Blockhead « Free Sweatpants » @@@@¼


J’avais perdu de vue Blockhead après l’incroyable Minutes After Midnight en 2012. Normal que les sorties suivantes ont eu un écho moindre, il a quitté peu après le label anglais Ninja Tune pour suivre une voie plus indépendante. La sortie de Free Sweatpants est l’occasion de voir le DJ/producteur new-yorkais en est. Avec encore un chef d’oeuvre à la clef?

Entre Minutes After Midnight et Free Sweatpants, le new-yorkais Blockhead a conçu trois albums à lui et quatre collaboratifs (dont 2 avec Mark Spekt ici présent) et malgré tout, ceux qui -comme moi- l’ont découvert avec les magnifiques Music By Cavelight et Downtown Science retrouveront son univers familier. C’est un peu comme revenir à un endroit plein de souvenirs après plusieurs années, comme une maison de famille longtemps inoccupée. Quoique, par rapport à ses précédents albums, Free Sweatpants est, comme le suggère l’artwork, plus politique. Mais une chose est sûre, Blockhead a bien conservé sa capacité inaltérable à nous transporter et laisser notre esprit s’évader avec ses collages musicaux, grâce à un édifiant travail sur les textures sonores et les patterns de boucles (il y a juste à écouter le splendide « Weeping Willow » pour s’en convaincre) qui lui semble tout à fait naturel chez lui. C’est ce côté désuet et magique qui donnent des visions d’espaces et de mélancolie, avec parfois des incursions soul/jazz, comme pour ce court passage ce Vic Spencer dans cette atmosphere seventies (« Favorite Chair« ).

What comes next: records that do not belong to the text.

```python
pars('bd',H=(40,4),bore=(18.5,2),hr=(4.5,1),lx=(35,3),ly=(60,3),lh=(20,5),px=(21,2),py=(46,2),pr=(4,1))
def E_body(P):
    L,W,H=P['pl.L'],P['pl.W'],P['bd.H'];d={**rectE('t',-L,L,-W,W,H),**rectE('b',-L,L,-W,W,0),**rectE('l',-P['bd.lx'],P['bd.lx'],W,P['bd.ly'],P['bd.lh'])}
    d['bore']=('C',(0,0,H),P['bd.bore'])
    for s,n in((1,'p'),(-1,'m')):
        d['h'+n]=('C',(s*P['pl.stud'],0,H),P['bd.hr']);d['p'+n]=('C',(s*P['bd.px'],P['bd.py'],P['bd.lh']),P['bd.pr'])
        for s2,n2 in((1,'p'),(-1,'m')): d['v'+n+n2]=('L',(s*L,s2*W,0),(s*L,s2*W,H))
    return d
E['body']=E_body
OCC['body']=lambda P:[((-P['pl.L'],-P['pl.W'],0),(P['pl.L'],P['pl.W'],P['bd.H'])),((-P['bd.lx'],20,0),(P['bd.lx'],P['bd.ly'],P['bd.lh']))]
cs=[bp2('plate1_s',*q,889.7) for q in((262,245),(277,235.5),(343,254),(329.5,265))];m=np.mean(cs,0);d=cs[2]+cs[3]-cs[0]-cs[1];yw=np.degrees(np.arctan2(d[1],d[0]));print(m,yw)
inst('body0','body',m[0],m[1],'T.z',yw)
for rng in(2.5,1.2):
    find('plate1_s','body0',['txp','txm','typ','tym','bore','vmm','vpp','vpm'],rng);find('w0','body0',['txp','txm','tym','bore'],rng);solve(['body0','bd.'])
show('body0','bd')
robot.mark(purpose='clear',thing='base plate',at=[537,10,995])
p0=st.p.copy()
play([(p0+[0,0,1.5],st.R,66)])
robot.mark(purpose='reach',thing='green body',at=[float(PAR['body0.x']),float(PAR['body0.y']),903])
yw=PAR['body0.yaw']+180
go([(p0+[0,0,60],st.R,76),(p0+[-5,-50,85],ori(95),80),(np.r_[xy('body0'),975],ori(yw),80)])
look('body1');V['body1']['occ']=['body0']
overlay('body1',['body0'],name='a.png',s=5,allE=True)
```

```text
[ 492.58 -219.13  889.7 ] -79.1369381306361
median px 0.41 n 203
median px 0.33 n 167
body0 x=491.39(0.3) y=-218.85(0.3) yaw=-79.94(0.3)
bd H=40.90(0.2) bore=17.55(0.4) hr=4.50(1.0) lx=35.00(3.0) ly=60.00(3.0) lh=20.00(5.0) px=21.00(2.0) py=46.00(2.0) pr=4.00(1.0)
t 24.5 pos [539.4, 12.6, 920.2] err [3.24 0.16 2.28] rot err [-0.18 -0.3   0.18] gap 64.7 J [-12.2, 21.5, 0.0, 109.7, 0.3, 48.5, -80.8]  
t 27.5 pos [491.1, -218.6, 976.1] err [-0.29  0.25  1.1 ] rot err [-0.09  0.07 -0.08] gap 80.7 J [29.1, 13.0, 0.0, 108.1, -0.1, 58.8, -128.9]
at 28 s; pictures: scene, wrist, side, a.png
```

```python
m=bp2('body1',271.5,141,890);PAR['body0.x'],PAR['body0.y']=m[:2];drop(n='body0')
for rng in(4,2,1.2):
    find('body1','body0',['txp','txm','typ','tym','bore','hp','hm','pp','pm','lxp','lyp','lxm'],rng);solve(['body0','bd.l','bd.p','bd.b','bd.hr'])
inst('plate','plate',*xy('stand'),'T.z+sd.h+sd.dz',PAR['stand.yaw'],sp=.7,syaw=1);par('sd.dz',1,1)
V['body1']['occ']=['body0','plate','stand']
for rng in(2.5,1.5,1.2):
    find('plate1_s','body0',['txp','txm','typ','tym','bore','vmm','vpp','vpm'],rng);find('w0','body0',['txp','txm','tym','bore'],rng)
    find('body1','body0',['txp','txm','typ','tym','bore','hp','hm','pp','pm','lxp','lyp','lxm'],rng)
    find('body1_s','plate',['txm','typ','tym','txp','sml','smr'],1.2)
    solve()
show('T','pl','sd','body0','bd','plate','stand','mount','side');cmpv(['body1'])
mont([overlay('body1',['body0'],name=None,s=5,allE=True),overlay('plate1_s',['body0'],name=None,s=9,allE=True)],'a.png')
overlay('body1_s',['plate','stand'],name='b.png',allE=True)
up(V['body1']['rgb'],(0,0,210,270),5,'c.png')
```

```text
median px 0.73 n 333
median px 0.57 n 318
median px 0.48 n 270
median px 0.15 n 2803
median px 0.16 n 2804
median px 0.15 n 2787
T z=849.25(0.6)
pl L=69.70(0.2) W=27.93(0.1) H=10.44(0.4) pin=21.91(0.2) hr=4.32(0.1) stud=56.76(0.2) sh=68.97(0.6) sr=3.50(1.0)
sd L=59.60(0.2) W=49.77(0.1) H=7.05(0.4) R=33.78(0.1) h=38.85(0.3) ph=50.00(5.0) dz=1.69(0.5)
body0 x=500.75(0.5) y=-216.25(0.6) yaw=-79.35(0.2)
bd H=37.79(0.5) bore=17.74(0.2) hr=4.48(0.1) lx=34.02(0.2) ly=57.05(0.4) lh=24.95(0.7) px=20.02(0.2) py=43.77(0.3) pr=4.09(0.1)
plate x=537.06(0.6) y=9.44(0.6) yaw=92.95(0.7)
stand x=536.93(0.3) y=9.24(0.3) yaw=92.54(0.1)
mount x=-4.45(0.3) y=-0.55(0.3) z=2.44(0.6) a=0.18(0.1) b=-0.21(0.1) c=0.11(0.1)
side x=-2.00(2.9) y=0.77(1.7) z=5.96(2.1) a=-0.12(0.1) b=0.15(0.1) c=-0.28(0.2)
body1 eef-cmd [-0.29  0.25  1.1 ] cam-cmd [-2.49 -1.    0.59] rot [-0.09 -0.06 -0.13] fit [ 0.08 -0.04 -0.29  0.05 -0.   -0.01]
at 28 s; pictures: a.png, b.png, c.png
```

Très simplement, c’est le genre d’album beau et riche pendant lequel il se passe tellement de choses que les mots manquent pour tenter de résumer les réactions de notre système auditif, c’est à nous rendre synesthète. Même rien que certains font réfléchir, comme « Tinder in the Time of Cholera » et le final sublime « Make America Gape Again« . Cool de voir son vieux pote de fac Aesop Rock sur « Kiss The Cook », mais aussi Open Mike Eagle (« Slippery Slope« ) et Homeboy Sandman (« Deeperstill« ).

S’il est encore un peu trop tôt pour qualifier cet opus de chef d’oeuvre, certaines compositions le sont indéniablement. Blockhead continue son bonhomme de chemin à parfaire son art en tant que véritable maestro d’abstract hip-hop.